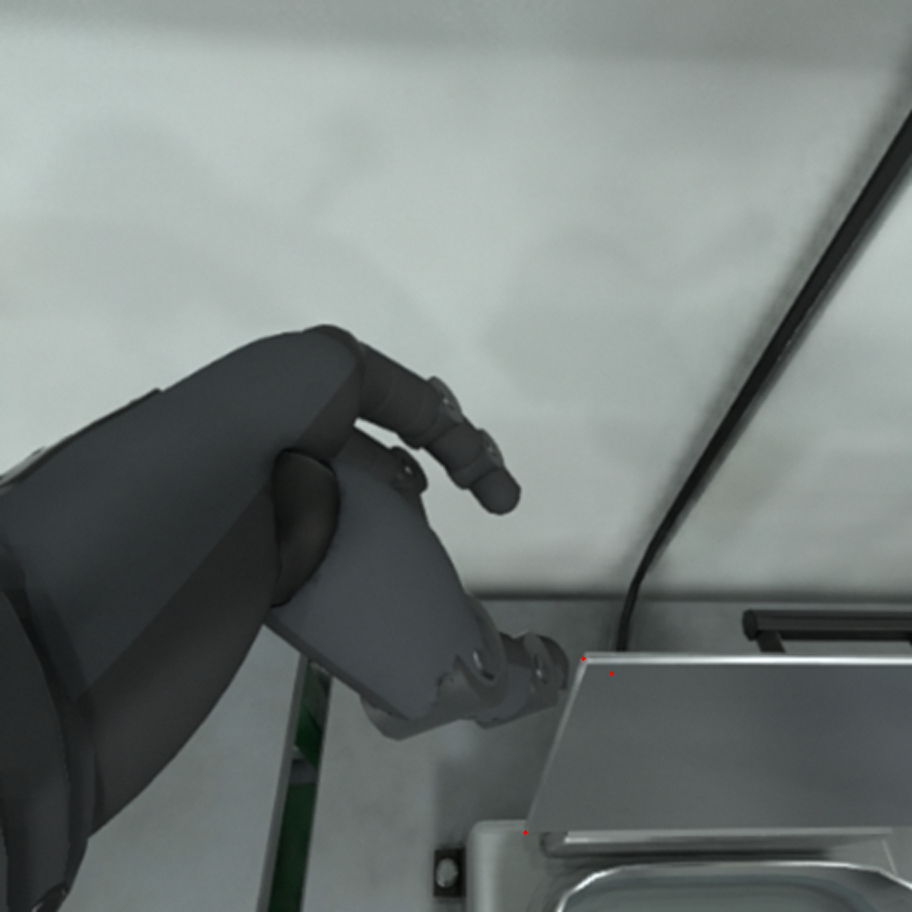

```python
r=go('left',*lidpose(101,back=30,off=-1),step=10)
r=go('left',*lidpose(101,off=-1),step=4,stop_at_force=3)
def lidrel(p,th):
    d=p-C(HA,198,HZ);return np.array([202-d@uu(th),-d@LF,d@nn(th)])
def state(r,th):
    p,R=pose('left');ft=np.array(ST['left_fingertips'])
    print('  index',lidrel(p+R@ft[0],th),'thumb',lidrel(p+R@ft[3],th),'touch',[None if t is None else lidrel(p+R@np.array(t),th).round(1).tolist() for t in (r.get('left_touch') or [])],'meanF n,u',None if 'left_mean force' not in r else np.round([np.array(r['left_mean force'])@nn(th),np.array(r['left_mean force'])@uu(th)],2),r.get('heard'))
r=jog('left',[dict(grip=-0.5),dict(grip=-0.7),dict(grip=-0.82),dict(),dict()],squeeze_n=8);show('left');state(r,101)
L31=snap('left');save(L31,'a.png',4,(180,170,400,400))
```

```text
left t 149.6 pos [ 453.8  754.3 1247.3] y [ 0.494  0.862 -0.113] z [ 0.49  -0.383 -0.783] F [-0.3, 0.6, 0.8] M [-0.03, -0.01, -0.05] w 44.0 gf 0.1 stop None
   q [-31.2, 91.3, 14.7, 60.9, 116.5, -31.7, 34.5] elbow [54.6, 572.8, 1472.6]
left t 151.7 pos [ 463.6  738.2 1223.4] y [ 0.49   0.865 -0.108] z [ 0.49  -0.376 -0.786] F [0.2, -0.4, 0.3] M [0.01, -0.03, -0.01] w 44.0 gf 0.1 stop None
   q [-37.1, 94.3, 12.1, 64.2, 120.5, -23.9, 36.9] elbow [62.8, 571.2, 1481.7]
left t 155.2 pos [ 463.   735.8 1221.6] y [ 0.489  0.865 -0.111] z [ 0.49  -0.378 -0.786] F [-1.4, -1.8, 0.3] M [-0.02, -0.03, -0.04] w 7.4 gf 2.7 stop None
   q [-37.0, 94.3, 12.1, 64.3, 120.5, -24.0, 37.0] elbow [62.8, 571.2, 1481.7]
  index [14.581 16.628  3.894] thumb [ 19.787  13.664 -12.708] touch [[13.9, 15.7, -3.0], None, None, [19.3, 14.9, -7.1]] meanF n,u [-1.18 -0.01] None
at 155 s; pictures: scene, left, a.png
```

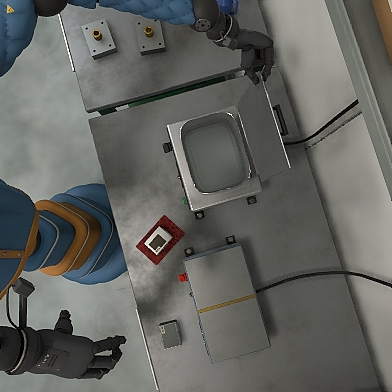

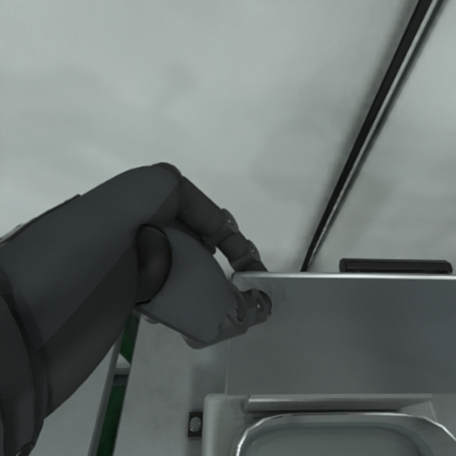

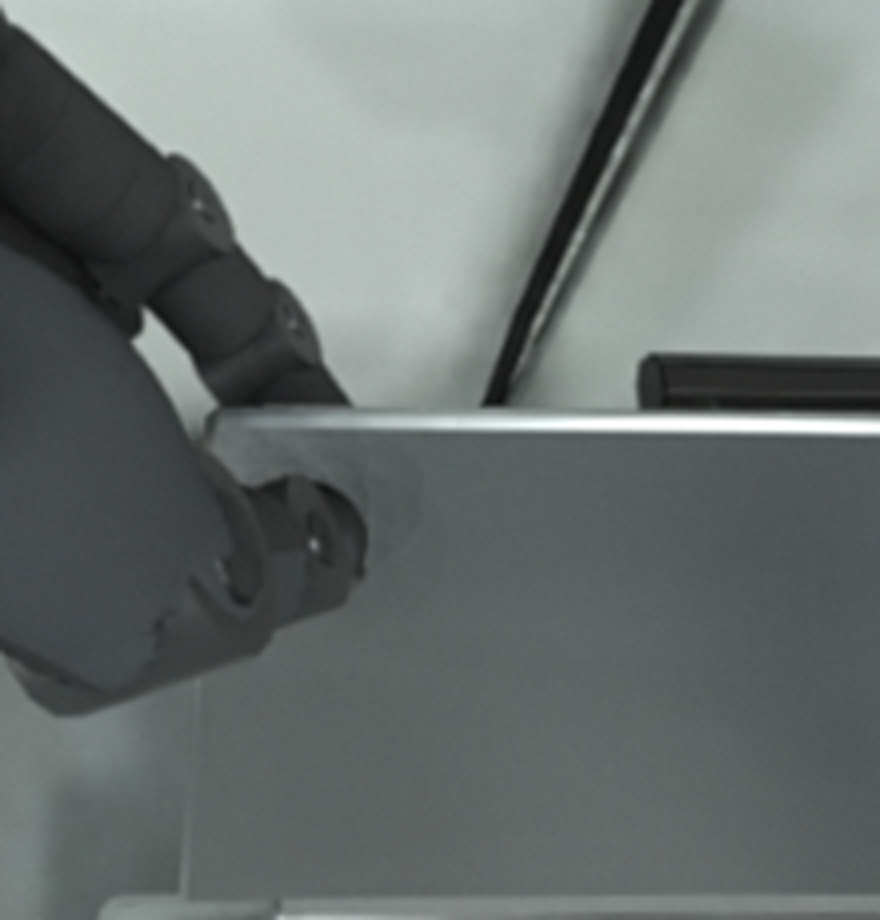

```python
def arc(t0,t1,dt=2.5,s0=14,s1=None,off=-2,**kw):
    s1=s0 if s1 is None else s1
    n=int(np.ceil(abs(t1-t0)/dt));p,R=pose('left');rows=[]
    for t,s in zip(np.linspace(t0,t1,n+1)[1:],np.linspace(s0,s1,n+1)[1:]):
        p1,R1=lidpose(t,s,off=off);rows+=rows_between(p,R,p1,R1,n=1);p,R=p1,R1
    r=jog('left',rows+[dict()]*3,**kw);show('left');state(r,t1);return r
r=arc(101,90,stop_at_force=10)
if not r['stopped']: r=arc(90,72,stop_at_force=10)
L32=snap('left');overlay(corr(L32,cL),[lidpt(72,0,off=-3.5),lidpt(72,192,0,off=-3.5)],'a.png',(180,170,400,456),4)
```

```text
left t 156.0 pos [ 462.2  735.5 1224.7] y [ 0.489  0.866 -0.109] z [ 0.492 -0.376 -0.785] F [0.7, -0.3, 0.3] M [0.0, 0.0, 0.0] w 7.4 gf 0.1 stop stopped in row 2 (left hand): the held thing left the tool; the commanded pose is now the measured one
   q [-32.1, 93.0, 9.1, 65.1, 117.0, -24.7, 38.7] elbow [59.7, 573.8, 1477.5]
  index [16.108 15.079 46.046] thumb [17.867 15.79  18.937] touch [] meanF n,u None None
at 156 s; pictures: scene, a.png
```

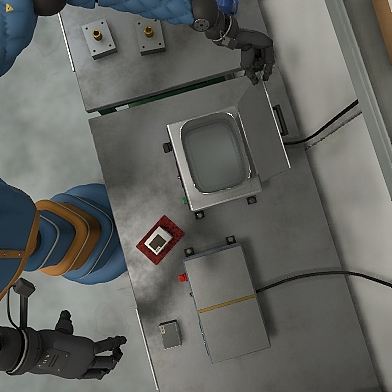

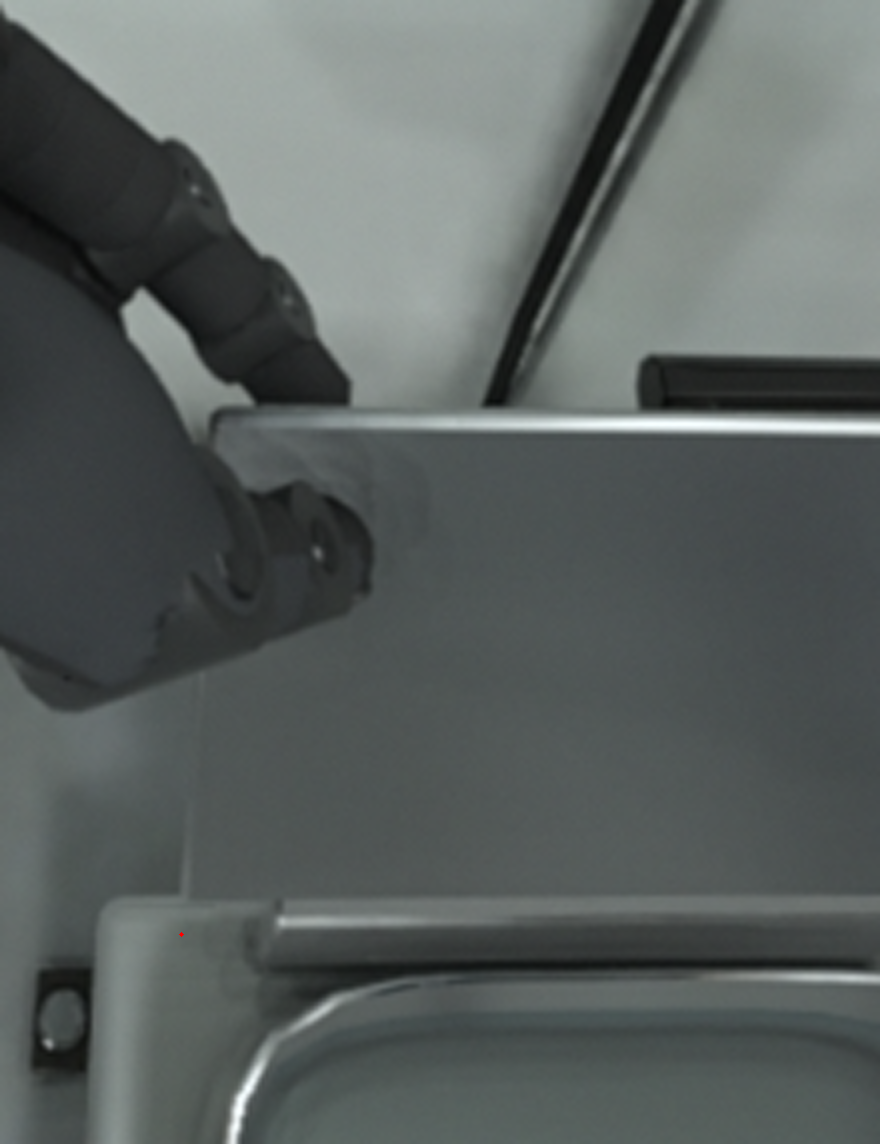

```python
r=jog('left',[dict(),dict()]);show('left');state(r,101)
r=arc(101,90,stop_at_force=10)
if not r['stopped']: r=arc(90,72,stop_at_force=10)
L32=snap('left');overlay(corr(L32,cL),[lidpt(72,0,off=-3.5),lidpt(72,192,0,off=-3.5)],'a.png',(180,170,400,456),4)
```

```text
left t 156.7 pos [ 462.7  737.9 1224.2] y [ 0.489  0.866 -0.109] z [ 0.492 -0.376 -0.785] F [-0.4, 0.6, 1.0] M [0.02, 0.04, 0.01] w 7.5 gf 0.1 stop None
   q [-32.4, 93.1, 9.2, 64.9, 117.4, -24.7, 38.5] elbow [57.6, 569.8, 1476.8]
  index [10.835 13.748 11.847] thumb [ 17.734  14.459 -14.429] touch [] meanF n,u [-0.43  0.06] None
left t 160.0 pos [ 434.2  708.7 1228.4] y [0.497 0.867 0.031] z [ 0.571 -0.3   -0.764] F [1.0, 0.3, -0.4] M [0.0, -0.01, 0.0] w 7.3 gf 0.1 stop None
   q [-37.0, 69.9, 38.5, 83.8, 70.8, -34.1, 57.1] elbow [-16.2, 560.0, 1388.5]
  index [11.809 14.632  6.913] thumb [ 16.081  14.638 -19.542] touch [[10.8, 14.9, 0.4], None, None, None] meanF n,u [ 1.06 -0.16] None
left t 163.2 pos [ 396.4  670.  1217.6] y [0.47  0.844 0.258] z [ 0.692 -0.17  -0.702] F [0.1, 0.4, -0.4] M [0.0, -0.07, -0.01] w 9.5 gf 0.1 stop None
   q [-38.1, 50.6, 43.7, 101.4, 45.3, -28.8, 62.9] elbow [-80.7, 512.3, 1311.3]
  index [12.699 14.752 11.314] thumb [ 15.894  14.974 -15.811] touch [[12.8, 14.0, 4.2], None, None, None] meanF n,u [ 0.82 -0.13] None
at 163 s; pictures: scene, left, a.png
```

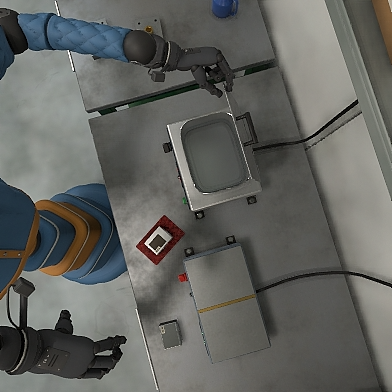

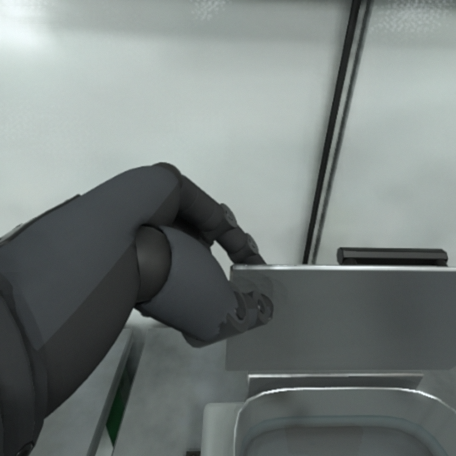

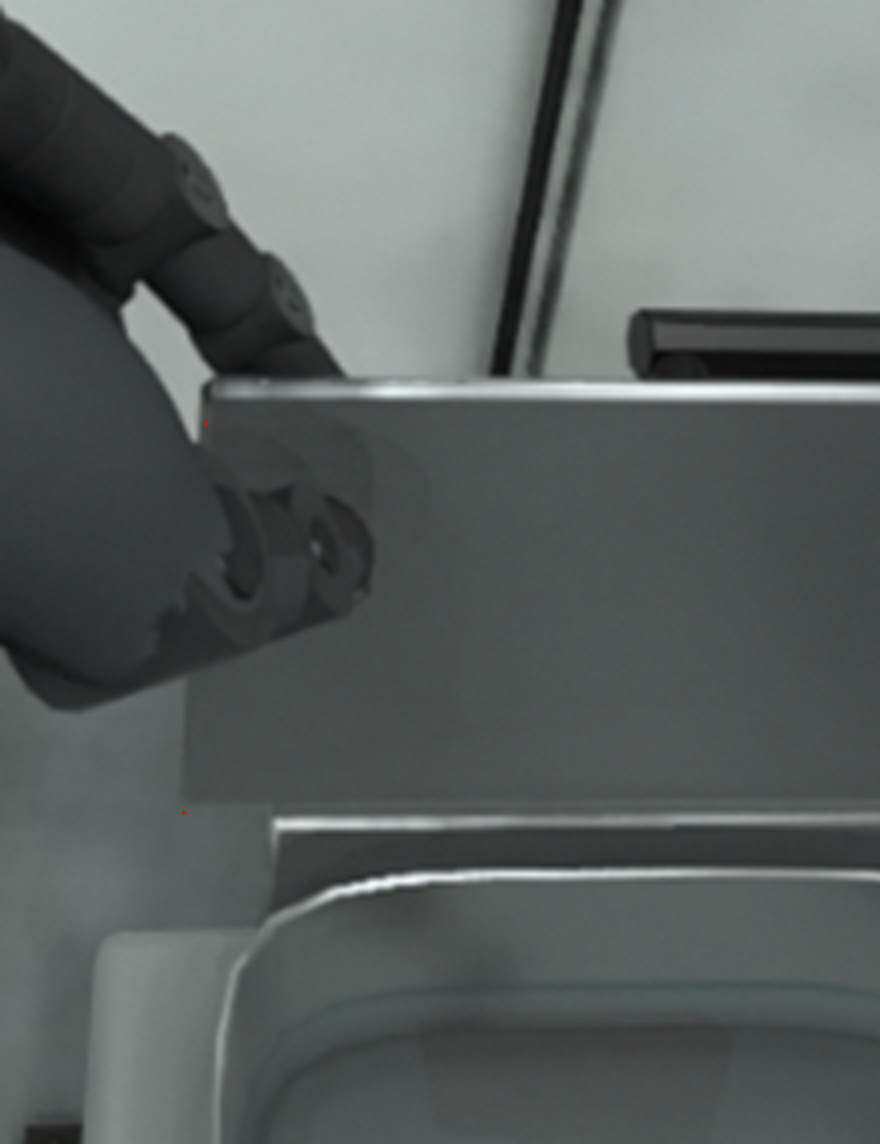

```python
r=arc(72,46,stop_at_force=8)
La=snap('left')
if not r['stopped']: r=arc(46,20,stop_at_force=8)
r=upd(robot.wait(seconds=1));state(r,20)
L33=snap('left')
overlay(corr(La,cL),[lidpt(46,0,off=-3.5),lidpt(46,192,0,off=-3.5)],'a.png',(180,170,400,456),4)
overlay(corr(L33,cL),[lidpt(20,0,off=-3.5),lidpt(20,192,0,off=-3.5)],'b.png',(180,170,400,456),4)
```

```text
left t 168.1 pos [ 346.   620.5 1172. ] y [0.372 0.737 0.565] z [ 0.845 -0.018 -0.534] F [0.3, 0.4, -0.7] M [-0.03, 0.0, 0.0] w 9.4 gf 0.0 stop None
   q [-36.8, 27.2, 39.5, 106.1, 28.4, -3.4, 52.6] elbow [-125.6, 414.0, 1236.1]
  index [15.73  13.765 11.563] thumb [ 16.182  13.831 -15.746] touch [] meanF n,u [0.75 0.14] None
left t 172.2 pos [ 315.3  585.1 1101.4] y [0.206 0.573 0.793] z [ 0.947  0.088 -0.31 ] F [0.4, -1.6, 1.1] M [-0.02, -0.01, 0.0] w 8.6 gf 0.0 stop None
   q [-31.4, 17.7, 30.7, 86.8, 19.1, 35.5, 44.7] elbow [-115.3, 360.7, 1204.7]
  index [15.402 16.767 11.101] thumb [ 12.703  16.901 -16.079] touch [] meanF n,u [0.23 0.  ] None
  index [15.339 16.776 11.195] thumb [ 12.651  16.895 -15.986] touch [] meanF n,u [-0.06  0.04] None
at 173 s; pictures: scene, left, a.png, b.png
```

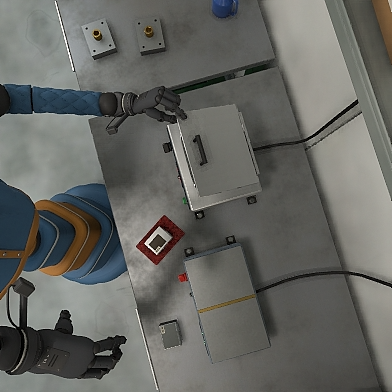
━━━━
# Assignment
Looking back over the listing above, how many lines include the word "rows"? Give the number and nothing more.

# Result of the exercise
3